I have studied many dietary systems and one of the things that struck me when studying ancient Indian wisdom was the understanding that it is not just what you eat that’s important, it’s also the way you eat.
Mindful eating is about retaining an awareness of what we’re eating – savouring and enjoying our food; rather than absent-mindedly putting it in our mouth. When you eat mindfully, you also tend to chew more slowly and more fully. This is so important as it allows the amylase in your saliva to begin breaking down the food chemically, and for your chewing action to mechanically break it all down before it reaches the stomach.
Taking time to really savour the flavours properly also activates the appropriate digestive juices entering your stomach so that you can break the food down in the most appropriate way. Being distracted whilst eating may disconnect you and your body from what you’re eating and knowing what to do with it. It doesn’t matter how high quality the produce on your plate if you can’t digest it, you won’t benefit from it and you may as well be toxified by it.

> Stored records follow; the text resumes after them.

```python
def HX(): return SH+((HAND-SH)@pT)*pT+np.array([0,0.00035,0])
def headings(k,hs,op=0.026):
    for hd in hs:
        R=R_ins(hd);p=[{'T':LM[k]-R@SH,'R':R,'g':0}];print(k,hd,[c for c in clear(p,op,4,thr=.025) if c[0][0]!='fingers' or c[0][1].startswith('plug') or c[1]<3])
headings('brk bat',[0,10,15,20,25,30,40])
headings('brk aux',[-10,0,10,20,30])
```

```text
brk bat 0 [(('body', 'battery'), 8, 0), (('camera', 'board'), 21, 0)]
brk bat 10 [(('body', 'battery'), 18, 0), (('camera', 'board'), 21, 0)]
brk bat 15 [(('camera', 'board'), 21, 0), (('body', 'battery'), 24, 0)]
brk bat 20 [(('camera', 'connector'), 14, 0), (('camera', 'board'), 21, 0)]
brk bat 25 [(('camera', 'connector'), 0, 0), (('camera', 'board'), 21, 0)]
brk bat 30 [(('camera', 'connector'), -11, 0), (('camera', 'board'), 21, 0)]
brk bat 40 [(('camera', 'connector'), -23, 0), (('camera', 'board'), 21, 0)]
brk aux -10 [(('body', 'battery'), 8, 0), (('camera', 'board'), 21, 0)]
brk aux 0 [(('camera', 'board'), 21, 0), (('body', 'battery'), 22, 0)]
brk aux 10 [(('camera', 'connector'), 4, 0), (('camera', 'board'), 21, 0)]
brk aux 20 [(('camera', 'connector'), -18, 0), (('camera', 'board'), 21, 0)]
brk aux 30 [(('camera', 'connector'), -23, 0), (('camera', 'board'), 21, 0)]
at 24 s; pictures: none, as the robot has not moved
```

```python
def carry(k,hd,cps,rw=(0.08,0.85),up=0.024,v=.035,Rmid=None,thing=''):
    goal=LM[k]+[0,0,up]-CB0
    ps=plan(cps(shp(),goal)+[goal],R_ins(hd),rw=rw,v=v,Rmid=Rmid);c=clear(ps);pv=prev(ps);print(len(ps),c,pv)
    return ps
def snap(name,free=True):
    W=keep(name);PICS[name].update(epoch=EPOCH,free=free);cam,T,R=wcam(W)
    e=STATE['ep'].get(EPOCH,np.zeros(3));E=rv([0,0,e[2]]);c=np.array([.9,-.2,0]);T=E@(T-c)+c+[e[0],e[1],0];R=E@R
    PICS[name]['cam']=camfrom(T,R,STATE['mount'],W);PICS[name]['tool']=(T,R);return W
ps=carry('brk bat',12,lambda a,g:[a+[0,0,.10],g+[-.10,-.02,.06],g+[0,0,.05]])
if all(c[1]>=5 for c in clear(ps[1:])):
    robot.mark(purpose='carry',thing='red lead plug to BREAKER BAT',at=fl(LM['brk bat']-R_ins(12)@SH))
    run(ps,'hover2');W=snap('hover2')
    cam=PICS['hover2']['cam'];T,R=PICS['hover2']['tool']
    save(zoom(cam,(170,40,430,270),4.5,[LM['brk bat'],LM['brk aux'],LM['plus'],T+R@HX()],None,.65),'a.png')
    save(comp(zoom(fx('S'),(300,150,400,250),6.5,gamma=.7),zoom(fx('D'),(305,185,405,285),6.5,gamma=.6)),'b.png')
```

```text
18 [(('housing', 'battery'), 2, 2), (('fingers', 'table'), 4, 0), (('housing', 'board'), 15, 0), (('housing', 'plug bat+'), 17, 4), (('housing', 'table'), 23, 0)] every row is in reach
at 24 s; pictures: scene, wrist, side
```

It’s important to distinguish between ‘mindfulness and meditation, specifically Vedic meditation, which is what we specialise in. Vedic meditation is unique in being an ancient (over 10,000 years old) method that can easily be fitted into busy modern schedules. The process involves silently repeating a personalised sound (mantra) for fifteen to twenty minutes, twice a day, and can be practised anywhere, on the commute, in bed or even in the office. As the simplest form of meditation in existence, it is cited as being 250% more effective at reducing anxiety than any other technique (Journal of Counseling & Development).
Vedic meditation gives our mind and body the space to re-boot and re-balance. We are able to engage with those around us without being distracted by the constant whirring of our thoughts. Our emotional perception becomes far acuter and we develop greater awareness of others’ needs as well as our own. Our heightened sense of awareness and perceptual capabilities allow us to engage with and appreciate the beauty of, the present moment.
Give us an example of a Mindful Eating Tip
Are you guilty of eating ‘Al desko’ as is so common in our screen-heavy world? It takes time to make this a habit, but try to sit down and make an event of your meals – whatever the time of day. This doesn’t need to mean hours spent over lunch when you have twenty minutes to spare! When you’re distracted, your digestion is compromised.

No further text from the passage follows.